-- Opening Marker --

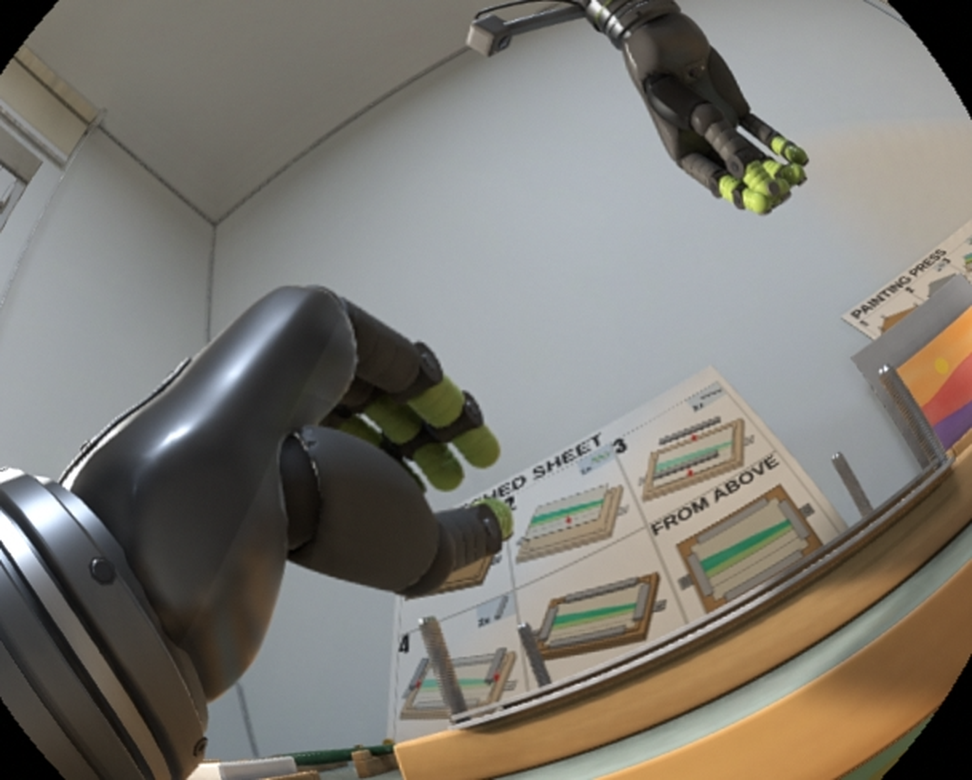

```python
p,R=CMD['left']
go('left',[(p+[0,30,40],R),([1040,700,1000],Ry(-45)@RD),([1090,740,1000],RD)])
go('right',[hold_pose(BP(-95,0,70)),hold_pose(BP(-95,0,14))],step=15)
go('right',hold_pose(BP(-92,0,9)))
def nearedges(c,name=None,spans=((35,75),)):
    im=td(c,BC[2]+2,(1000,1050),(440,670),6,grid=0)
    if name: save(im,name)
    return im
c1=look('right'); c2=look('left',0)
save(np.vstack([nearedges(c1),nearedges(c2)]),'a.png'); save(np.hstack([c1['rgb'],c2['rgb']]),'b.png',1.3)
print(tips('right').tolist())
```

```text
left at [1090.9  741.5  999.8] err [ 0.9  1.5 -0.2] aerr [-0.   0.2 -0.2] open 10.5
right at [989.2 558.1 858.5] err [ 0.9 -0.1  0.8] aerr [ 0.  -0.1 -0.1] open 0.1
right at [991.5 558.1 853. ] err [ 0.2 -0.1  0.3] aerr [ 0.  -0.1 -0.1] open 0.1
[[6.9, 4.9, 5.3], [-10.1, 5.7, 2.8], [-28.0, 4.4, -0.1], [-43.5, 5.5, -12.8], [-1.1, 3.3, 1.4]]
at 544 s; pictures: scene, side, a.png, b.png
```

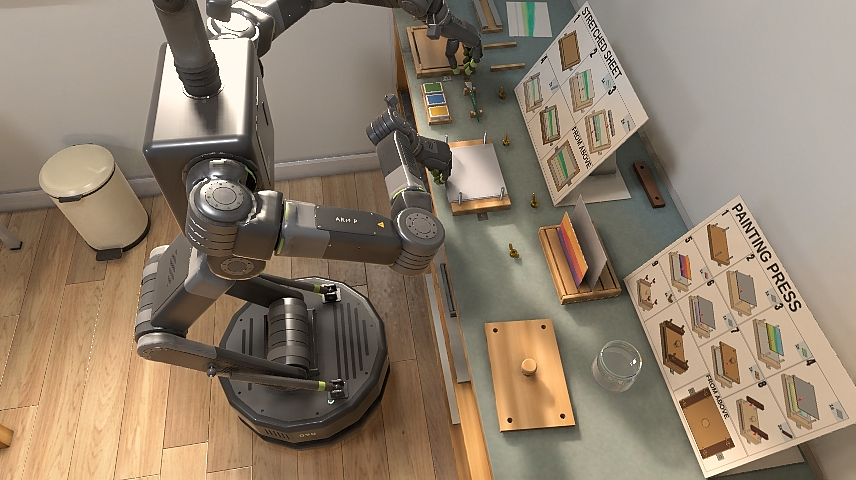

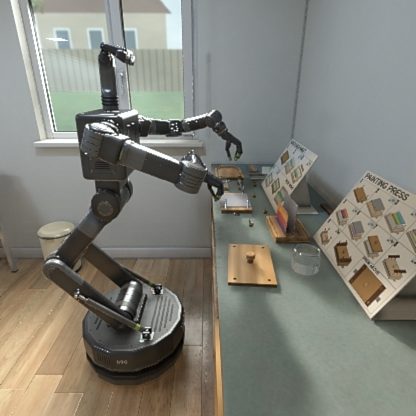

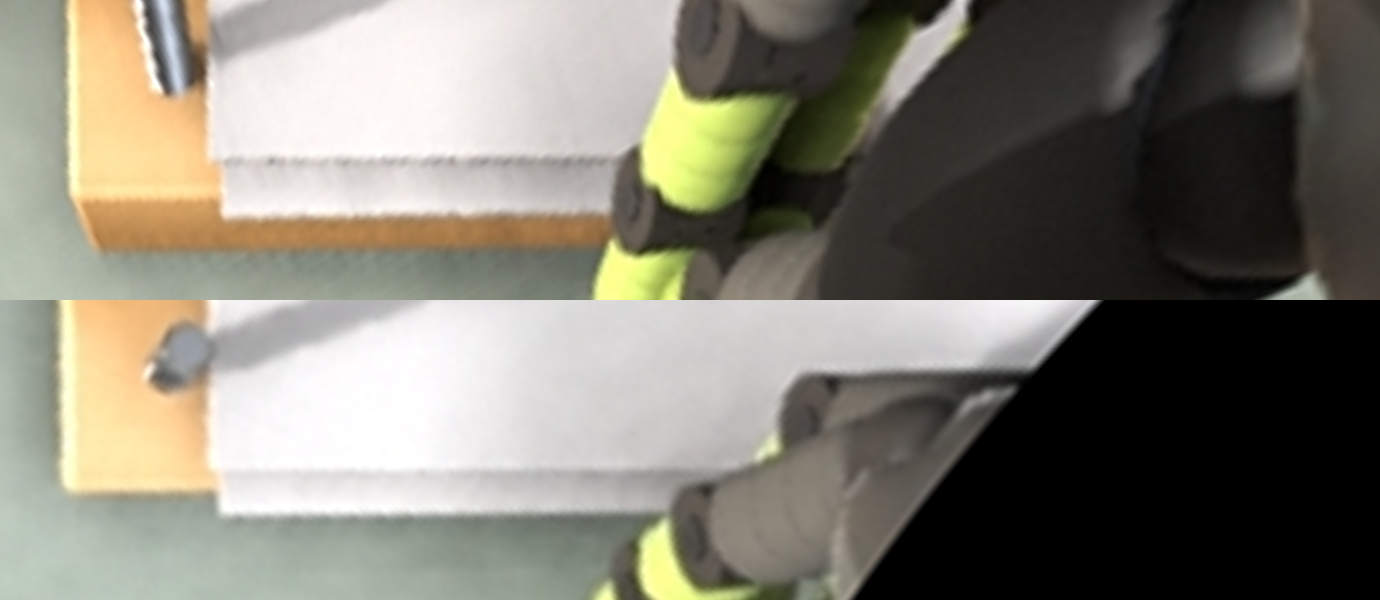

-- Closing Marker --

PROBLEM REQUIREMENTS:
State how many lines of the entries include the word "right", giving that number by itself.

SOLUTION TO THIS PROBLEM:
6